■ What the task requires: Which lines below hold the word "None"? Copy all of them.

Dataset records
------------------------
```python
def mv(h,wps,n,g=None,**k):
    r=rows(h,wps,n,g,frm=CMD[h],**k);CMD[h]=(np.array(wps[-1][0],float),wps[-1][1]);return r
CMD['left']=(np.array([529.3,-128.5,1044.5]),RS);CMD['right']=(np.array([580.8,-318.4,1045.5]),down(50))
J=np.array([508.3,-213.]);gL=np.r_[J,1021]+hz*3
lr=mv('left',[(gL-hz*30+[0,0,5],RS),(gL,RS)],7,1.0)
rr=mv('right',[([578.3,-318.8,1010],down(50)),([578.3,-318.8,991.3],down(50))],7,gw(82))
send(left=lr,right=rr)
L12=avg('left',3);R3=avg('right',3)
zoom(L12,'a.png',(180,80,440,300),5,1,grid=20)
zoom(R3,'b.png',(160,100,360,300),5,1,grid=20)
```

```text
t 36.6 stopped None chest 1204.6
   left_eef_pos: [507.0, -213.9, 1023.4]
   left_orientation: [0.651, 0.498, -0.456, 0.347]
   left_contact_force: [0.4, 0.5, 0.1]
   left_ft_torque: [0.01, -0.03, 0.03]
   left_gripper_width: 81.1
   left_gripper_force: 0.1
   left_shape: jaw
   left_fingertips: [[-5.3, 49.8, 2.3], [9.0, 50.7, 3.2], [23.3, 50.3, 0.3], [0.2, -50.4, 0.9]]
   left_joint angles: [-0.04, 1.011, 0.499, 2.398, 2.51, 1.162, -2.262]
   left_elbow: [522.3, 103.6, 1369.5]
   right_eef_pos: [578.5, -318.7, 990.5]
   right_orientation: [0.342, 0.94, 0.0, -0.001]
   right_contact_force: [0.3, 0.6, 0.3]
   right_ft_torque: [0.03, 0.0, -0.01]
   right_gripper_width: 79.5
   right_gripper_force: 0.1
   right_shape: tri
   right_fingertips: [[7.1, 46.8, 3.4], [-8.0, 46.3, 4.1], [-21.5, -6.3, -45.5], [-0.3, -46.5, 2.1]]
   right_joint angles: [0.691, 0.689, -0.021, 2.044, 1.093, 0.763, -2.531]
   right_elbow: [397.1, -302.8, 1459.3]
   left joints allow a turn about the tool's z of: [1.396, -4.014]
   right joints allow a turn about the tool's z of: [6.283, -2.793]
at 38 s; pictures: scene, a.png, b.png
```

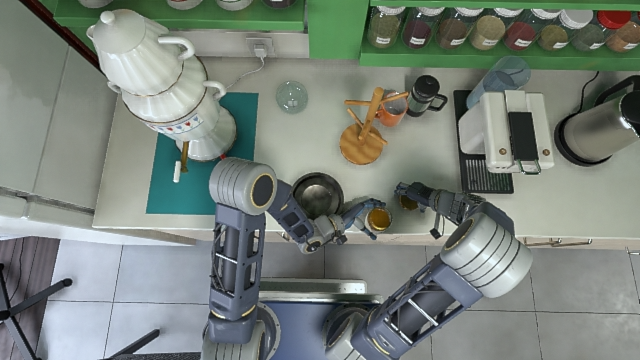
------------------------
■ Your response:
def mv(h,wps,n,g=None,**k):
t 36.6 stopped None chest 1204.6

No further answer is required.